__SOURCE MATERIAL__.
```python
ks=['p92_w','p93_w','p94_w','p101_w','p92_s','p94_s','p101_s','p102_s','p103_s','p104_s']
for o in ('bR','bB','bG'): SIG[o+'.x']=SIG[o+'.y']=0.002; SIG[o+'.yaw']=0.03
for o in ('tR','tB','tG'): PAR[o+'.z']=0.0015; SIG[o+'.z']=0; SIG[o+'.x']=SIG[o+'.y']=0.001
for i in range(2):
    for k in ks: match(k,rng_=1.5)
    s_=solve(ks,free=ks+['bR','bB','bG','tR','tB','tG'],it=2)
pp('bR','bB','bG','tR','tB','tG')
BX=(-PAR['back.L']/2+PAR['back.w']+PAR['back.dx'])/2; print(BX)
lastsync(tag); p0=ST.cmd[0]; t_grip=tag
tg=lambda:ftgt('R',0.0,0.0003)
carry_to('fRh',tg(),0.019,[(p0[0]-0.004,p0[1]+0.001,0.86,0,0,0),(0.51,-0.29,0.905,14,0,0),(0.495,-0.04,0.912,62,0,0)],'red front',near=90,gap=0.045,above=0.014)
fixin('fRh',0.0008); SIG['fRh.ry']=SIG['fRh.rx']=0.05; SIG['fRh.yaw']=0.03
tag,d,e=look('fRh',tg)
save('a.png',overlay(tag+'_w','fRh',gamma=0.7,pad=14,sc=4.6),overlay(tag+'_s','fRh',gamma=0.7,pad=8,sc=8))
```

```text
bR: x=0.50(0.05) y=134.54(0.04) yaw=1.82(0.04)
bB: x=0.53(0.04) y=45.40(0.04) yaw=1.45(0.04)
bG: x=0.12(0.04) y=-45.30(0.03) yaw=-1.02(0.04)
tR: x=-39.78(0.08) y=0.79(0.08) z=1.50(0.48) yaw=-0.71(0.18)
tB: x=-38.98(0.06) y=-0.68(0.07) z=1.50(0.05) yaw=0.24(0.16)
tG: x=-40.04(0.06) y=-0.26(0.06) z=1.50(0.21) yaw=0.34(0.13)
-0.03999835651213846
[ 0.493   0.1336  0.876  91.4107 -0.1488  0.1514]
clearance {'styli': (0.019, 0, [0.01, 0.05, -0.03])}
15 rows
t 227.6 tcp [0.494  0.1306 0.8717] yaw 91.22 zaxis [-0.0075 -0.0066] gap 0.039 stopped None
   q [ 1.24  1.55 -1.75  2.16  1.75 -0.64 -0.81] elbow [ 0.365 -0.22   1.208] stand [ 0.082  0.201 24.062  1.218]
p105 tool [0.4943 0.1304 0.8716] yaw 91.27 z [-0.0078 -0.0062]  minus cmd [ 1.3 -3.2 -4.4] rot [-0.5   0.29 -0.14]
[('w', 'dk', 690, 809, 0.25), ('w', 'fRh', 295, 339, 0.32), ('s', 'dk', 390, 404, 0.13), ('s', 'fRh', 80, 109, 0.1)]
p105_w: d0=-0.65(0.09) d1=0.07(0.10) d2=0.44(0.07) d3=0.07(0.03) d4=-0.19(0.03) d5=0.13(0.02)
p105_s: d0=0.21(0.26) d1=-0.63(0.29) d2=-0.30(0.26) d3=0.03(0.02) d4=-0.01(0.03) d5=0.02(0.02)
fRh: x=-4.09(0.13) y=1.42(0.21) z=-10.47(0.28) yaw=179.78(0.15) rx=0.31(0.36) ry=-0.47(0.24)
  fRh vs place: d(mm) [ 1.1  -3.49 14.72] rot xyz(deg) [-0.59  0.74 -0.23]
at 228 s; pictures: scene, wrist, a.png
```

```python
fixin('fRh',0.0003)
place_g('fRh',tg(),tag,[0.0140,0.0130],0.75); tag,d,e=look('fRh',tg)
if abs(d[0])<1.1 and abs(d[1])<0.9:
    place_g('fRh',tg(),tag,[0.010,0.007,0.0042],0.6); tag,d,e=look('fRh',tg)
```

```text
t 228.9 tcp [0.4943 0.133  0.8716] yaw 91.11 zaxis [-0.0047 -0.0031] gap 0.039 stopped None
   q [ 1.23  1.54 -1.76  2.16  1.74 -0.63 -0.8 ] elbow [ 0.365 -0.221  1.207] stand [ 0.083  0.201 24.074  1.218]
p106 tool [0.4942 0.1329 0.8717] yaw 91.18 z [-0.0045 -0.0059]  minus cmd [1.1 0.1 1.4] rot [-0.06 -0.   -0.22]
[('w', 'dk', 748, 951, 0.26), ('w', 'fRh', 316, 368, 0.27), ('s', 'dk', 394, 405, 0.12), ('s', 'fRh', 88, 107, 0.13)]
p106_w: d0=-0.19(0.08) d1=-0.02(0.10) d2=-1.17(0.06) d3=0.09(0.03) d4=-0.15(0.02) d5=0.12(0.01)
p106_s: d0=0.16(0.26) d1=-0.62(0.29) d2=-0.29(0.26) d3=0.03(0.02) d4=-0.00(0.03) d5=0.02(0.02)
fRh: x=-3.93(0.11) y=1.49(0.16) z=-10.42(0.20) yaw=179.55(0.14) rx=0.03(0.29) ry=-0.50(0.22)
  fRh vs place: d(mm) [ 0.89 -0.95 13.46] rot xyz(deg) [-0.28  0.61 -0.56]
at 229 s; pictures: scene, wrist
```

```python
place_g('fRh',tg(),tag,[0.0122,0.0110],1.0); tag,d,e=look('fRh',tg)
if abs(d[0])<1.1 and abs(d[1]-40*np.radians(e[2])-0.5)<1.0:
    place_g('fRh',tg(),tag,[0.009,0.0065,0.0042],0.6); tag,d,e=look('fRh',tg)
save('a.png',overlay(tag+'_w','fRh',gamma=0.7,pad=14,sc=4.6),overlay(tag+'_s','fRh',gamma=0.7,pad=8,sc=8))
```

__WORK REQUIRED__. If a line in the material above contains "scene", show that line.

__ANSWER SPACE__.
at 228 s; pictures: scene, wrist, a.png
at 229 s; pictures: scene, wrist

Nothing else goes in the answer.